Hamas's military wing warned the IDF that expanding its operations in Gaza City would endanger the 48 remaining hostages, about 20 of whom are believed to be alive.
Israeli media cited the IDF as saying that about 700,000 residents had so far evacuated to southern Gaza since the plans for the offensive were announced last month.
However, the UN and its humanitarian partners said they had only monitored 339,600 people crossing into the south as of Tuesday.
They have also previously warned that the Israeli-designated "humanitarian area" for the displaced in al-Mawasi is already overcrowded and unsafe.
Gaza City resident Thaer Saqr said he had attempted to travel south from the Sheikh Radwan neighbourhood on Tuesday with his wife, children and sister.
"The tanks on the coastal road... opened fire on us, and my sister was killed," he told AFP.
He said they were now at al-Shifa hospital and would "not leave, even if they kill us all".

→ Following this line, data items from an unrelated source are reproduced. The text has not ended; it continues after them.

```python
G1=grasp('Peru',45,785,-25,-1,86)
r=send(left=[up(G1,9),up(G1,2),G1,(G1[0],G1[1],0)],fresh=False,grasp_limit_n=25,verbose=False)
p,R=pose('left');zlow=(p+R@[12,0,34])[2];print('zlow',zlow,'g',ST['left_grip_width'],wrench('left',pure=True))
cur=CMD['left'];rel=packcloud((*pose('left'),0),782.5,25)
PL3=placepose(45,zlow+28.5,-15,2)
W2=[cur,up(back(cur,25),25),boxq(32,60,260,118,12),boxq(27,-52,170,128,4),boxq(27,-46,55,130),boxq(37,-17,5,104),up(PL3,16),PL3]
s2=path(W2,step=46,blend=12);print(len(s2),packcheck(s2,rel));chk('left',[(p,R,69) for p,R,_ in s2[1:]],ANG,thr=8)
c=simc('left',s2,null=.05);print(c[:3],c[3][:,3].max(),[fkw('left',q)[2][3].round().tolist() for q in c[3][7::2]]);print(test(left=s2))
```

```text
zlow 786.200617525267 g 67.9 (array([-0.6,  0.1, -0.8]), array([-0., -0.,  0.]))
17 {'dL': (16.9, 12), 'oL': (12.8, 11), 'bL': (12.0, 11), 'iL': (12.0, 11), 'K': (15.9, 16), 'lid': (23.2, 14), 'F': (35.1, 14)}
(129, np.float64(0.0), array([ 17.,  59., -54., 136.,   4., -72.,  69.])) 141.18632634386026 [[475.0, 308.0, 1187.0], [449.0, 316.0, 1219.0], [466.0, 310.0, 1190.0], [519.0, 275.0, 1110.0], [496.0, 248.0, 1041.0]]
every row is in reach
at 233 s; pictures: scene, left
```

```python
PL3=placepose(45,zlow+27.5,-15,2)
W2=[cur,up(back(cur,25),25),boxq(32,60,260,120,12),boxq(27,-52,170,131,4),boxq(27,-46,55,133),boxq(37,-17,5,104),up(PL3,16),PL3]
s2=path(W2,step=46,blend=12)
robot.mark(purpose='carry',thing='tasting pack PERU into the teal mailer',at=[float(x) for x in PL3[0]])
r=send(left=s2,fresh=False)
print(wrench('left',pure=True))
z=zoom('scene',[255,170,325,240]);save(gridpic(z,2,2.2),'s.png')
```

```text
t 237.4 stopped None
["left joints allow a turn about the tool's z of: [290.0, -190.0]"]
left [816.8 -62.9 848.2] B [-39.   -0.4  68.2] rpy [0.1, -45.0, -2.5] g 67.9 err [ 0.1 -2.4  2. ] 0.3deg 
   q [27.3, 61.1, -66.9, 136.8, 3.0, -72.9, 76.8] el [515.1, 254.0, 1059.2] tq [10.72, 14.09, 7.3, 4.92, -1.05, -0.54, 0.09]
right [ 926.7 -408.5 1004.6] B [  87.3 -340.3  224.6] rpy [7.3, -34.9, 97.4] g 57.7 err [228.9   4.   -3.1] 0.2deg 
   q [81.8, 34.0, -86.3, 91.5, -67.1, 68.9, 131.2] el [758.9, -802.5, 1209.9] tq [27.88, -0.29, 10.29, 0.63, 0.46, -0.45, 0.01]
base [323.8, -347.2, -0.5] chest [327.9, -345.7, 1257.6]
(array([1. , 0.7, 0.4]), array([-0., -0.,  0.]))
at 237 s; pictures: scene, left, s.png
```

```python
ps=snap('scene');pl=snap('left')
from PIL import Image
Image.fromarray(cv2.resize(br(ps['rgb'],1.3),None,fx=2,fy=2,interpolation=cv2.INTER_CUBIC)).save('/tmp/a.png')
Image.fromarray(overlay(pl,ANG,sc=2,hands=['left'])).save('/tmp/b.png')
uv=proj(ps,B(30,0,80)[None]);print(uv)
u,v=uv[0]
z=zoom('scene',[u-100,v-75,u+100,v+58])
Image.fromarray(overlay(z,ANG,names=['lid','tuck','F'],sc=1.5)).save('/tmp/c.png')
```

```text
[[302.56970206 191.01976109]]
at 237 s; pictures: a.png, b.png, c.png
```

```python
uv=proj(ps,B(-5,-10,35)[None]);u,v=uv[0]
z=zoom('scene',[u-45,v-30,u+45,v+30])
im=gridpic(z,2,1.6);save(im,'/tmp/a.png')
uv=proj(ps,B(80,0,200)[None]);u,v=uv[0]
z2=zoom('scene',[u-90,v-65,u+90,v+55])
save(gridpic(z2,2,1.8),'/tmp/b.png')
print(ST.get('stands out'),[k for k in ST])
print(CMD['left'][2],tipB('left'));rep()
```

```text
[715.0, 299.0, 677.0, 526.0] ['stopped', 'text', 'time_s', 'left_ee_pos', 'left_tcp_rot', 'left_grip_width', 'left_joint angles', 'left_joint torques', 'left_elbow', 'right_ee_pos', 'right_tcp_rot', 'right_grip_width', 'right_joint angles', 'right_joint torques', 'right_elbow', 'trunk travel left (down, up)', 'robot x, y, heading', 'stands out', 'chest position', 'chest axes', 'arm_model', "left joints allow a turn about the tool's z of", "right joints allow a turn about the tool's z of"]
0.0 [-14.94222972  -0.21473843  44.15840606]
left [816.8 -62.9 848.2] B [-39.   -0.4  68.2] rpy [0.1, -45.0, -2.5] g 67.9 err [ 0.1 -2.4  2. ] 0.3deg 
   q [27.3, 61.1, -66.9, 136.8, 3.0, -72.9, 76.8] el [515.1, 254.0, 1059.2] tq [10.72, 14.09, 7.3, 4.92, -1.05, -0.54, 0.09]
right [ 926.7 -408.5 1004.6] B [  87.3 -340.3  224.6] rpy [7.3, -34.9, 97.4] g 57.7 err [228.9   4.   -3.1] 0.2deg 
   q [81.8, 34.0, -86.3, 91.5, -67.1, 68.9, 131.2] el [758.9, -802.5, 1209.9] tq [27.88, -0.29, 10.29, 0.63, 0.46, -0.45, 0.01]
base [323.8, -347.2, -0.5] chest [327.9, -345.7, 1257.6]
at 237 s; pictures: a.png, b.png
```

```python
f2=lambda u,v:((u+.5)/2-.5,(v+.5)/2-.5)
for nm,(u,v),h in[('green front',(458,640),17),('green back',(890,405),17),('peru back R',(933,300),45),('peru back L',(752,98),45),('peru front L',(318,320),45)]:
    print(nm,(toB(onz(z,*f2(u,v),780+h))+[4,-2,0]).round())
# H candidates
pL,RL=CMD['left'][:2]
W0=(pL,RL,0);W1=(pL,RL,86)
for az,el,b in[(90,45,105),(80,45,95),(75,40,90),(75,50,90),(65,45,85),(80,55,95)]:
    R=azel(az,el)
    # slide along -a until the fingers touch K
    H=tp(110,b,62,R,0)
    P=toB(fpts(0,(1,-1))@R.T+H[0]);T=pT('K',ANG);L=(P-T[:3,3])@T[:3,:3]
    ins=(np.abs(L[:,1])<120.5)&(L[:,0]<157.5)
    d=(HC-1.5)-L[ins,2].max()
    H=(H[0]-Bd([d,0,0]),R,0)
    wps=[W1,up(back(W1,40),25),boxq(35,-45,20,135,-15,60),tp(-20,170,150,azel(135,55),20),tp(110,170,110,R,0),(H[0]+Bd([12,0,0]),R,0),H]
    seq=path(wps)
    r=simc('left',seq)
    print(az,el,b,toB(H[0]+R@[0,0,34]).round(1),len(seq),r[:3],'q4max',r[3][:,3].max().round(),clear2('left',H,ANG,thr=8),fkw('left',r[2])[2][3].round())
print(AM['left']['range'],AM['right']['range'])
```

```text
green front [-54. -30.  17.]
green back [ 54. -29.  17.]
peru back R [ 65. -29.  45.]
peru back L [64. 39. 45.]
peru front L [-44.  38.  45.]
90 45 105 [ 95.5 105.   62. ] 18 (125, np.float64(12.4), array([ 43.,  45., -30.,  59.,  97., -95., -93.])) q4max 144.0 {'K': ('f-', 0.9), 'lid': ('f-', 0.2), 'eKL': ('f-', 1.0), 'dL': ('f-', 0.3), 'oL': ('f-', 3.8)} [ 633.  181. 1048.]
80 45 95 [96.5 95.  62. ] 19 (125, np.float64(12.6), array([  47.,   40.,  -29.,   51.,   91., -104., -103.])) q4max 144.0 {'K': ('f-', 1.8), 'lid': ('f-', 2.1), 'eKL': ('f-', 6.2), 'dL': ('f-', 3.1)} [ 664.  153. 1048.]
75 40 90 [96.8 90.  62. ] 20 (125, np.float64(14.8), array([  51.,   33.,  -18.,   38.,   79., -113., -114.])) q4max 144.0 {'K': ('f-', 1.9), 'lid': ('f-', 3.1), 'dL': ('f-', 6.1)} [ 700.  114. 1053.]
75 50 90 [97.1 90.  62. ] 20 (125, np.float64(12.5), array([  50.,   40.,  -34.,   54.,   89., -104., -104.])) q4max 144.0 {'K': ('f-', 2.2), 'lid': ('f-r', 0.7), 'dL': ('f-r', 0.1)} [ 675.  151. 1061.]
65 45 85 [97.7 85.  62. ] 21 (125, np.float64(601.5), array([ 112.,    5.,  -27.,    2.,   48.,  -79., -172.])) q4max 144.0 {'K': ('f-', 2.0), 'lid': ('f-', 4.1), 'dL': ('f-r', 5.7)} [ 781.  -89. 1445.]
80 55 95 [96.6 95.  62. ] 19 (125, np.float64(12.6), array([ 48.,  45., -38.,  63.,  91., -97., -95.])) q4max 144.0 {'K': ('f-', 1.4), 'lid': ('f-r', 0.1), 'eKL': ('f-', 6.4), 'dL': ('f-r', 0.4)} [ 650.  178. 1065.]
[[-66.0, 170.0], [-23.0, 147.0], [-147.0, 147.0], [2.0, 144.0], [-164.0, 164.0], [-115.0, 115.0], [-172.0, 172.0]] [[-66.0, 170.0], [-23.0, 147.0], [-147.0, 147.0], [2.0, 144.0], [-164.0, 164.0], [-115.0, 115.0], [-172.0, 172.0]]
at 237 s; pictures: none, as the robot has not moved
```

On Tuesday, the UN's human rights office decried the IDF's tactics in Gaza City, saying there had been a sharp increase in the number of civilians being killed in Israeli attacks and that the targeting of civilian infrastructure and destruction of homes was "making it likely that the displacement will be permanent".
It also criticised Israeli authorities, including Defence Minister Israel Katz, for threatening to destroy Gaza City if Hamas did not comply with Israel's demands.
"Such tactics and statements seem intended to inflict terror and fear amongst civilians and to force them to leave northern Gaza," it warned.
The Israeli military launched a campaign in Gaza in response to the Hamas-led attack on southern Israel on 7 October 2023, in which about 1,200 people were killed and 251 others were taken hostage.
At least 65,419 people have been killed in Israeli attacks in Gaza since then, according to the territory's health ministry.